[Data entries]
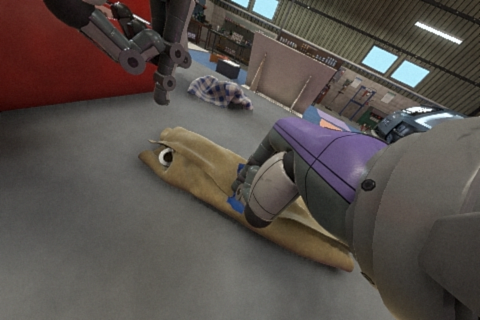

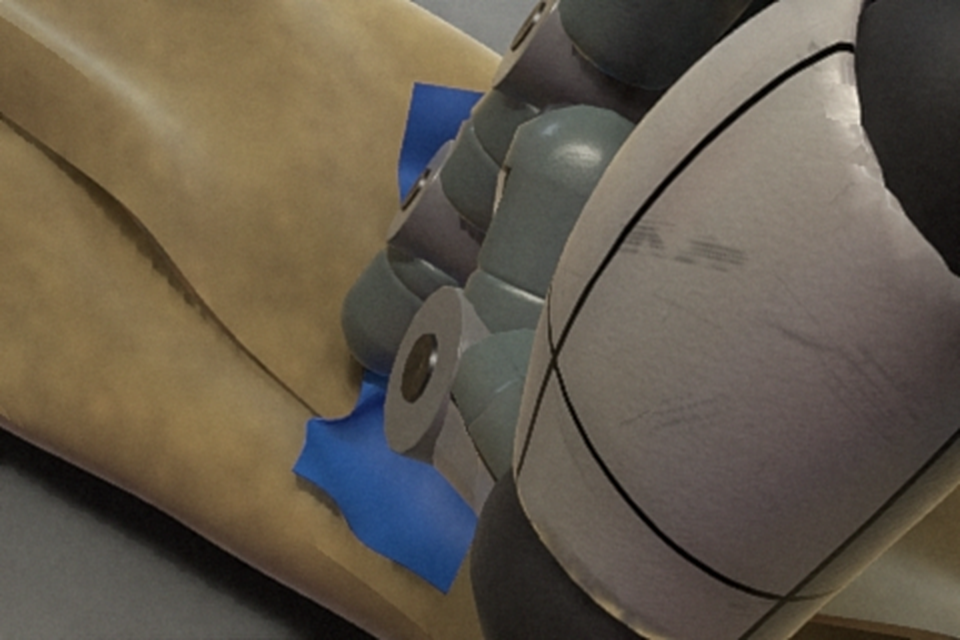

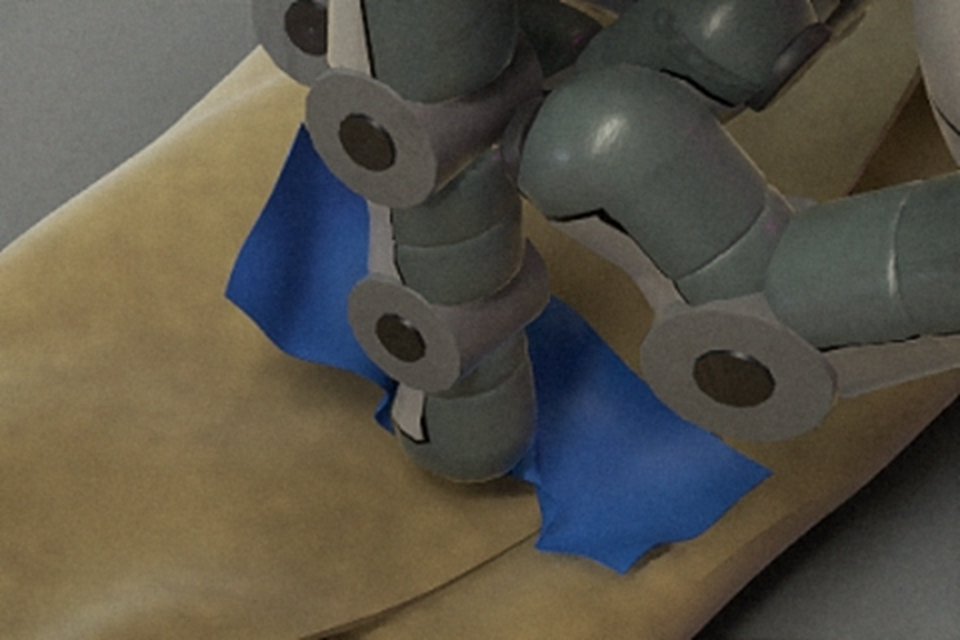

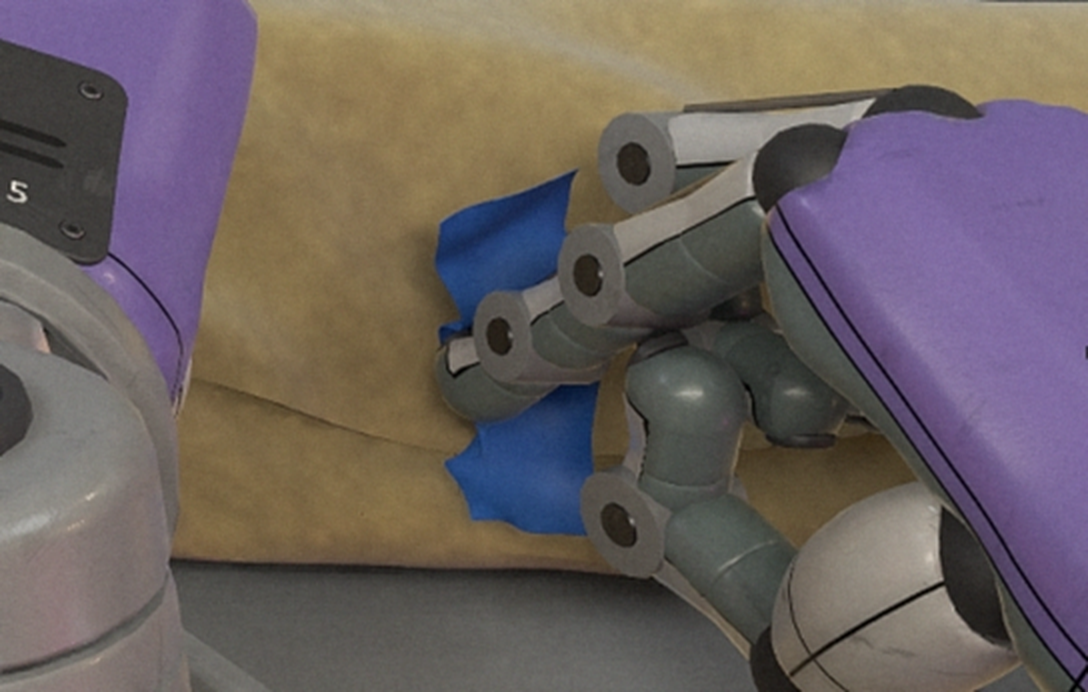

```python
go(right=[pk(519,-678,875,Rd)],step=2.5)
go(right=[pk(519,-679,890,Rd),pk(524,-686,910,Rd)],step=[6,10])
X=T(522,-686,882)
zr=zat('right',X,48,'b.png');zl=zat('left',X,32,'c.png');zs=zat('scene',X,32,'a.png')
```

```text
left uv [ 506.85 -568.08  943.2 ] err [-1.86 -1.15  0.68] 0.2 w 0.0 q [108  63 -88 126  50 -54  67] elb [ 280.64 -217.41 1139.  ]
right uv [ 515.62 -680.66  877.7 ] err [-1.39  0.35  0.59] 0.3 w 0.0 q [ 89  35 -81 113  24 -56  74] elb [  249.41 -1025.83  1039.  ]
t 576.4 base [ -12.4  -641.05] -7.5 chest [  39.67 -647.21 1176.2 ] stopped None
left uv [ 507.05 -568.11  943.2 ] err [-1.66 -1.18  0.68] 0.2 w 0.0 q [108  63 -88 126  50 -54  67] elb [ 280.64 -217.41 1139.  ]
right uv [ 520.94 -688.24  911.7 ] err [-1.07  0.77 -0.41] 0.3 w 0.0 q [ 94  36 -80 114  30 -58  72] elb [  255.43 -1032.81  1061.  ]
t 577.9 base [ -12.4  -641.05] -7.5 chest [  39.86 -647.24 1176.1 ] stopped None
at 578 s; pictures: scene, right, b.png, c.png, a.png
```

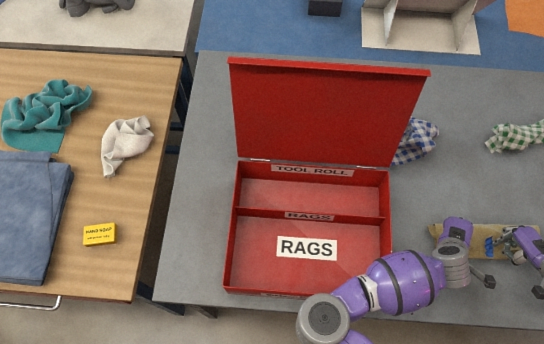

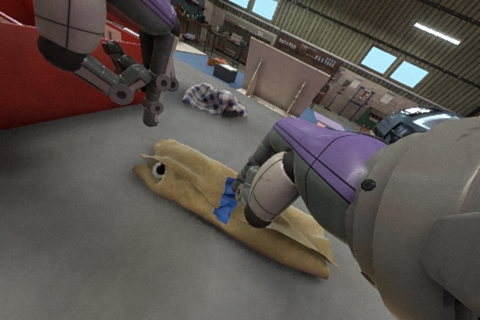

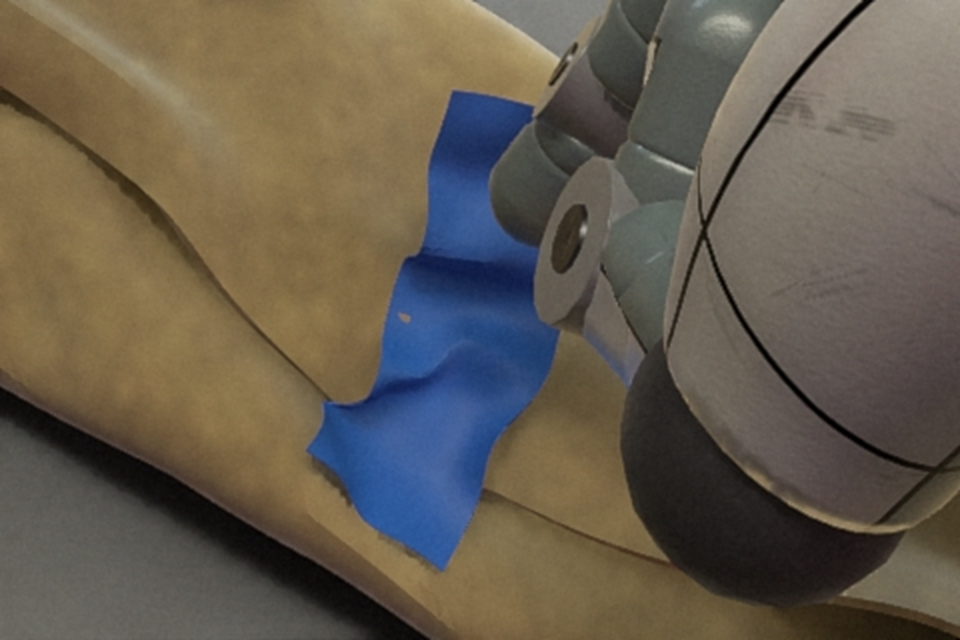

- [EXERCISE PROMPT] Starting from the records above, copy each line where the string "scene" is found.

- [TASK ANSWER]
zr=zat('right',X,48,'b.png');zl=zat('left',X,32,'c.png');zs=zat('scene',X,32,'a.png')
at 578 s; pictures: scene, right, b.png, c.png, a.png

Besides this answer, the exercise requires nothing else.